Saturday, December 29, 2007

Two Lefts don't Make a Right

This Christmas our neighbors Dean and Stacia came over for dinner--they're like an aunt and uncle to Katie and Tim. Tim especially has made lots of connections with them; Stacia works at her computer and watches out the window as Tim plays outside. Over the nearly five years we've been here, she's seen him dress up in myriad outfits imagining himself to be a soldier, spy, cowboy, animal--sometimes we're not too sure what he is. But he gets lots of laughs and attention from them as a result. They've also alerted us when the neighborhood got a bit threatening for Tim. He's one of the youngest kids out there; as a homeschooler (read: perceived as different) and with no siblings playing with him, he's vulnerable to attack from them whether individually or as a gang, and Stacia has saved his skin a number of times. They've also taken him to Denny's, to Boeing Family Days, and other outings.
Overall they're just extremely nice to both Tim and Katie; they spoil them rotten. When Katie came home from college for the Christmas break, Stacia had made a cute big sign on our door to welcome her home. So with it being Christmas, and them being over for dinner, they pulled out the presents they'd brought along for the kids. (My present, since I kept telling her not to buy me ANYthing, was The Incredible Mr. Limpet, a Don Knotts movie I'd given her after it failed to sell at our garage sale. Oh, goody. Really, Stacia. You shouldn't have.) Tim opened up a certificate from Dean for Best Buy--not $10, not even $25, but $50! Dean wanted to get him some games to play.
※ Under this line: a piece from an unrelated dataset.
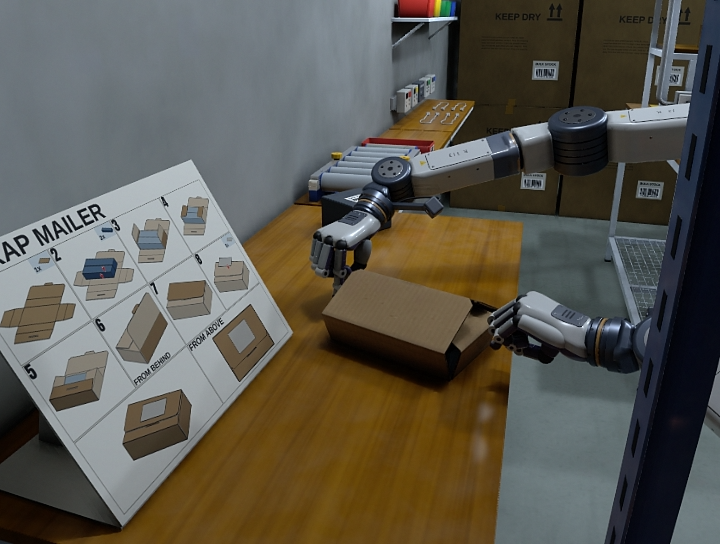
Well, he was happy and thankful, in a "boy, that was nice" kind of way.
Well, that would have been more than enough (really, Dean), but you should have seen Tim's (chicken-pox-spotted) face, his shaking hands, his excitement welling up from his toes, when he opened a second package, this from Stacia. She and I had seen it during the after-Thanksgiving sales. Tim had been hounding, no, badgering, no, what is that superlative? Well it escapes me, but he wanted me to buy him this thing badly. I'd been telling him, no, the TV ads were deceitful, it wasn't going to work like in the ads, it wasn't worth the money, how could they think this mass-produced monstrosity could sell? Every time we were at a store that would carry them, he'd run over to that shelf and gaze at them. Stacia thought it was terribly funny and told me she was going to buy it for Tim and didn't care if it didn't work. No amount of talking could dissuade her. She'd heard about them, told me what they were really like, and then I had even less faith in them. What were these wonderful things? Potato-peeling gloves. Oh, the joy. You take a potato, cook it 5-6 minutes (anything can get a peel off a potato after that long), and take these gloves covered with fishtank rocks, and rub them all over the potato. The potato is practically guaranteed to be peeled within 8 seconds.
So why haven't we tried the gloves after a number of days have gone by? Well, maybe by now we would have. We can't. They're two left gloves! Ha. I told you, these things are never quite like they show in the ads.

1 comment:

Anonymous said...

I love Tim so much! His little hands were shaking as if someone had just handed him a million dollars. He's so precious.